Não satisfeito, esse senhor assaca contra mim a "informação " (gabola, ele sabe tudo!) de que  a diretoria do jornal considerou um erro eu ter sido convidado para editor da Folha de S.Paulo. Se foi erro, o jornal errou duas vezes. Fui convidado – e assumi a função por duas vezes. Certamente, o grande equívoco do sr Frias foi não ter convidado esse  "monumento" da imprensa nacional para dirigir a Folha.(" Por que não eu?") Aliás, em minha gestão , além do prestígio ganho, a Folha ultrapassou a circulação de todos os seus concorrentes. Ao contrário, o sr. Dines deu o tiro de partida na morte do Jornal do Brasil, o que levou Nascimento Brito a sacá-lo do comando da redação. A partir daí,um a um, Dines foi defenestrado de todos os órgãos de impresa em que trabalhou.

Ressentido, montou à sombra do Estado uma "dineslêndia" , na qual, brincando de Deus, dedica-se  biliosamente a atacar os órgãos de imprensa em que trabalhou e os colegas.

Ninguém melhor do que ele para falar sobre censura. Julga os demais seres humanos  tendo como modelo seu próprio caráter. Além da sua "mão de ferro" no JB, foi protagonista , mais recentemente, de um vergonhoso episódio censório .Depois de anunciar fartamente, cancelou a participação em seu programa  numa  TV estatal, do autor de um livro sobre o senador Antonio Carlos Magalhães.

Esse pobre diabo, primeiro mente ao afirmar que foi demitido pessoalmente por mim.  Depois diz que fui covarde ao solicitar que o secretário de redação o fizesse. Eu não poderia fazê-lo. Estava na China. A demissão desse ruinoso indivíduo deu-se com plena concordância do sr. Frias. Dines era uma das poucas "vacas sagradas" do jornal e sua saída só poderia ser decidida com a direção maior.

Não foi apenas o fato de recusar-se a assinar um artigo contra Paulo Maluf que levou a sua demissão. Num ato falho, em meio a uma discussão sobre a sucursal do Rio, Dines acabou revelando que uma série de reportagens endossadas por ele sobre a Coca Cola era falsa. Ele fazia essa confissão anos e anos depois dos fatos. Ocultou durante muito tempo sua grave falha. Nessa série de reportagens forjadas, contava-se que um operário da Coca Cola havia caído num recipiente destinado ao fabrico do refrigerante. A empresa sofreu enormes prejuízos com isso. E Dines manteve seu erro em segredo. E mais: não teve a coragem de afastar o repórter que, segundo ele, forjara até documentos. A bem da verdade, Alberto (ou Abraão?) nada tinha contra a Coca. Era até apreciador. A partir daí, chegava ao ponto final a confiança que se depositava nesse senhor.

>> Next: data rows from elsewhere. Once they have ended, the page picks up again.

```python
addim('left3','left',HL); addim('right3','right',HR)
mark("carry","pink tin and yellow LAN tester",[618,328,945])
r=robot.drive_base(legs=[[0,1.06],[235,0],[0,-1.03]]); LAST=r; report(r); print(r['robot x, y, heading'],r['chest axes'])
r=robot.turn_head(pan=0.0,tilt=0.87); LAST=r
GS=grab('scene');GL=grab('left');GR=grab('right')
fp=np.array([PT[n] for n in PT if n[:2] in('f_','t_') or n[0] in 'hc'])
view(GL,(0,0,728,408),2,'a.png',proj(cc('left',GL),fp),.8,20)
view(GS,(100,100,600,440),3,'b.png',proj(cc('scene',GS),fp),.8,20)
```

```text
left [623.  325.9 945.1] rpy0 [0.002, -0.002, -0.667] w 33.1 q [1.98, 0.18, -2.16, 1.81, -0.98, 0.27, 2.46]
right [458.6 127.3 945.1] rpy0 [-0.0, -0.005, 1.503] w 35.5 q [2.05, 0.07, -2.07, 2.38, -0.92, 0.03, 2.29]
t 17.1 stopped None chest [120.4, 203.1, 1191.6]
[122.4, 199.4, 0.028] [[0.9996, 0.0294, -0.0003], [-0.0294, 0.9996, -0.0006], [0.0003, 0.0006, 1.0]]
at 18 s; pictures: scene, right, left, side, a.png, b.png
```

Há poucos dias, recebo em minha casa uma dessas almas de peregrinas virtudes. Propõe-se a "selar a paz" entre Boris e Dines. Tenta me convencer, pedindo compreensão, pois Alberto segundo ele, se submete a tratamento psiquiátrico. Respondo sentir muito. E que nenhuma demência , nem a senil, altera o caráter do indivíduo.

Isso me leva a um fato relatado pelo jornalista Julio Lerner.  Julio pretendia escrever um livro sobre Stefan Zweig. E me perguntou se poderia receber sugestões de Dines, autor de um livro sobre aquele escritor.Recomendei. Dias depois, Julio veio a minha procura. Tinha sido recebido por Dines, a quem não conhecia. Quando Lerner relatou que trabalhara na Folha, Dines lançou uma gravíssima e odiosa série de difamações sobre diretores do jornal, Em seguida, ao saber da intenção de Julio Lerner de escrever algo sobre Zweig, não suportou a concorrência e respondendo com um sonoro "ponha-se para fora" saiu da sala. Constrangida, a mulher de Dines pediu desculpas e justificou o ato dizendo que o marido estava sendo submetido a tratamento psiquiátrico.

Louco ou mau caráter? Provavelmente os dois!